J. Accessing Case Law

30. The digests as indexes

The biggest problem with chronological case publication is that there is no easy way of finding cases in the same subject area. The main tools for doing this are the "Digests". Digests are very nearly literally named, as the editors devour whole cases and provide the reader with compact summaries of points of law within those cases. Digests may be seen as annotated subject indexes to case law.

Digests first divide the whole of legal knowledge into a subject classification system. Within each subject division, there are subdivisions, which modern editors have attempted to keep parallel, but different areas of the law are not so easily meshed. But overall, since the initial subject is relatively small, the subdivisions are usually acceptable.

32. The case summaries

Under each subdivision the summaries of points of law in that area will be listed, arranged with the highest courts first, and in reverse chronological order. This means that the most recent and most important cases are the first a reader encounters. Traditionally the summaries have been the whole relevant case compressed as tightly as possible. As cases tended to broaden in content and have a number of issues within, the digest editors attempted to extract a key point and summarize it, and place the different point at the appropriate places within the digest. For the digests published by West the summaries have come to duplicate the headnotes of cases as found in the West published case reporters.

33. The Decennial Digest

The national Digest is the Decennial Digest, published by West. It too is a product of the late 1880's, with the first permanent part covering from the earliest colonial cases (1658) through 1896. A supplemental digest cumulatively covering the previous 10 years appeared in 1906, and the decennial structure was born.

34. Keeping up-to-date

The material received before the ten year cumulations is known as the General Digest. The general digest is non-cumulative, and covers all subject entries in each volume, with a table at the end to tell you which entries are to be found in which volumes. In a sense it acts as an "advance sheet" to the main digest set. The same publisher's computer system, Westlaw, can also be used as an electronic digest.

35. State digests

The national digest is very awkward and inconvenient.
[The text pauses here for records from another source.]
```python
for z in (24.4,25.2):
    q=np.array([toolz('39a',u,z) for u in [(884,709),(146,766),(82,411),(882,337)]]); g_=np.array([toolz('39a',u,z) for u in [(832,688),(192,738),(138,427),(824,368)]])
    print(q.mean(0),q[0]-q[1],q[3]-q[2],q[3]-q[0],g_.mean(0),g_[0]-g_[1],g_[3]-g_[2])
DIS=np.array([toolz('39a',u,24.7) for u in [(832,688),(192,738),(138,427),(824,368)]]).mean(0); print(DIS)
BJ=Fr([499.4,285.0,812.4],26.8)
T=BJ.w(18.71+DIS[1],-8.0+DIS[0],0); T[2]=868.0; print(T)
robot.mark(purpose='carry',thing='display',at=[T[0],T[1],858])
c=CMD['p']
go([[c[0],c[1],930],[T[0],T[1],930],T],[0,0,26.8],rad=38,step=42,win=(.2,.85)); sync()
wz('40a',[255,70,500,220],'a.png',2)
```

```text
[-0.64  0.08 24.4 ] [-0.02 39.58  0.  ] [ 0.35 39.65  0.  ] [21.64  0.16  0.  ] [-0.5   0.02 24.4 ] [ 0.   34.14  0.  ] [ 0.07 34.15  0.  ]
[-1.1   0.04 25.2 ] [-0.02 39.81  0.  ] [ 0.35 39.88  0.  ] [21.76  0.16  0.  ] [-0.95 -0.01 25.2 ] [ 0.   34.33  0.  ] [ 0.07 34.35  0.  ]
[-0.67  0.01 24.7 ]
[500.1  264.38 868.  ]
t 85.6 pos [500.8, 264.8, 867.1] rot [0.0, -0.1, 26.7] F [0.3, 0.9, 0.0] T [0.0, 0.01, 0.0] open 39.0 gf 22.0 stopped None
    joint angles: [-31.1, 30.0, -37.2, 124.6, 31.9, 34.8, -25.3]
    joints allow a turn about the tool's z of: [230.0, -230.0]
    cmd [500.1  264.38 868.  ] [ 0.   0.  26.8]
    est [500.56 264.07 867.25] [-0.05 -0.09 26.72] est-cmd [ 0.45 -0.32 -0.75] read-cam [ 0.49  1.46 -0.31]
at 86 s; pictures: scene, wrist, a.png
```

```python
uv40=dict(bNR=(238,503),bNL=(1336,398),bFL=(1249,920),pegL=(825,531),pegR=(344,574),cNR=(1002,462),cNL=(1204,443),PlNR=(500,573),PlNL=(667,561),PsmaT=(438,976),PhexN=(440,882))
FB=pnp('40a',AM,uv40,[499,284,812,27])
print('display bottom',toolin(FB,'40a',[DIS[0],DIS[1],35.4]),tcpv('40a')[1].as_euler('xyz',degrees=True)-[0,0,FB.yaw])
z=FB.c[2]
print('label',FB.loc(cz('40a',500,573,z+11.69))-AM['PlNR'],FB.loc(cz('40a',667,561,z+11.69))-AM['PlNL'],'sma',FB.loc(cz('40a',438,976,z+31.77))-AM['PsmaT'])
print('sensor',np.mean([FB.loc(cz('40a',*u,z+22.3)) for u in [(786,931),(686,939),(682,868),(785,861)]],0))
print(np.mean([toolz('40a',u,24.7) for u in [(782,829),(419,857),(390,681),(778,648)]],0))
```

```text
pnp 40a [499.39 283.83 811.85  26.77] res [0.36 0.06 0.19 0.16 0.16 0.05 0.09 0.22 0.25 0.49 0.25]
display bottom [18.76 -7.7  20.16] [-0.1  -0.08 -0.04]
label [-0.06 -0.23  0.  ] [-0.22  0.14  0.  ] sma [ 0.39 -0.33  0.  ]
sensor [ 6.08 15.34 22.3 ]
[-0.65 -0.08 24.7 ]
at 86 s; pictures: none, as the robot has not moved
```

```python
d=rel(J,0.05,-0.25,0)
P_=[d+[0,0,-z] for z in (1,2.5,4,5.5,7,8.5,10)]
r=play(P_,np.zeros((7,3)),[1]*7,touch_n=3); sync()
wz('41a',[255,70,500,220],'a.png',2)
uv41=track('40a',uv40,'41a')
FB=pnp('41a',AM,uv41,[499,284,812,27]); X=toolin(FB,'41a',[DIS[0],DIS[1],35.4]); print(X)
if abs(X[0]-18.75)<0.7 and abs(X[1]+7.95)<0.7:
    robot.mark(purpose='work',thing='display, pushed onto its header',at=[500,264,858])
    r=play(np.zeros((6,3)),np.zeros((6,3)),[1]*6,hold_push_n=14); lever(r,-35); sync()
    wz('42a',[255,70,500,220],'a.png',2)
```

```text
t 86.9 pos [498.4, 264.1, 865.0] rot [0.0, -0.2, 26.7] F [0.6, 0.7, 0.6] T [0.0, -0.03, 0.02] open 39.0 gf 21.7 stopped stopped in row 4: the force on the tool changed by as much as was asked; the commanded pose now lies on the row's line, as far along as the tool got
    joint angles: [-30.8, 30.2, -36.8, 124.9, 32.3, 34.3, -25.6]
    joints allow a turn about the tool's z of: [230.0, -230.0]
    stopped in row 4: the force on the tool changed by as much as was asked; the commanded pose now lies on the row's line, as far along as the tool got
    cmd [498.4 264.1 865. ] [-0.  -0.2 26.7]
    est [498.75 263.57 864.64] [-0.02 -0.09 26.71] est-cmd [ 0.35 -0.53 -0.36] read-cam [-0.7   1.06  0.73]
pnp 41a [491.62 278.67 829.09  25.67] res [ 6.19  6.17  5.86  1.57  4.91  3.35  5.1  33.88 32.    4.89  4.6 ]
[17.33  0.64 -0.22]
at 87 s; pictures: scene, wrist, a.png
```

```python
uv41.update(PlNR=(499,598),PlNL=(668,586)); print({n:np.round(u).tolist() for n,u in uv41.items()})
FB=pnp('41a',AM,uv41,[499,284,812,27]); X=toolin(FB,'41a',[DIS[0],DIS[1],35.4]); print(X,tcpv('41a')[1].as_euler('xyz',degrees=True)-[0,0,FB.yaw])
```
The problem is avoided in most jurisdictions by the publication of regional and state digests. Since questions are usually posited in reference to a particular jurisdiction, it is much more efficient to use the digest which best covers that jurisdiction and as little else as possible. For example, New York State has its own digest, West's New York Digest Third (meaning third edition). As a general rule, the more populous a state, and the more important a state is as an economic center, the more likely it is to have its own digest.

36. West's "Key Number" system

West is extraordinarily proud of its "Key Number" system, which is a way to tie together its various products. Within each subject division of the West digests, the subdivisions are assigned numbers, each with a little key insignia in front of it. Each of these is said to represent a narrow legal concept. The headnotes in the case reporters, the annotations in the annotated statutes, and the digest entries all share this scheme, making work among them a little bit easier.

37. Other access methods

Other tools can be used to access case law as well. If you are looking for cases which interpret a particular statute, the ANNOTATED STATUTES provide the most convenient access. If you want to find the key cases in a general subject area, you might look at the footnotes in the relevant "hornbook" or treatise. If you need to find a particular case, one would look in the TABLE OF CASES of the appropriate digest. The major caselaw computer systems, such as Lexis, Lois, and Westlaw, encourage full-text word searching using either boolean logic or natural language searching algorithms. There is no free website with the breadth and depth of the commercial systems yet.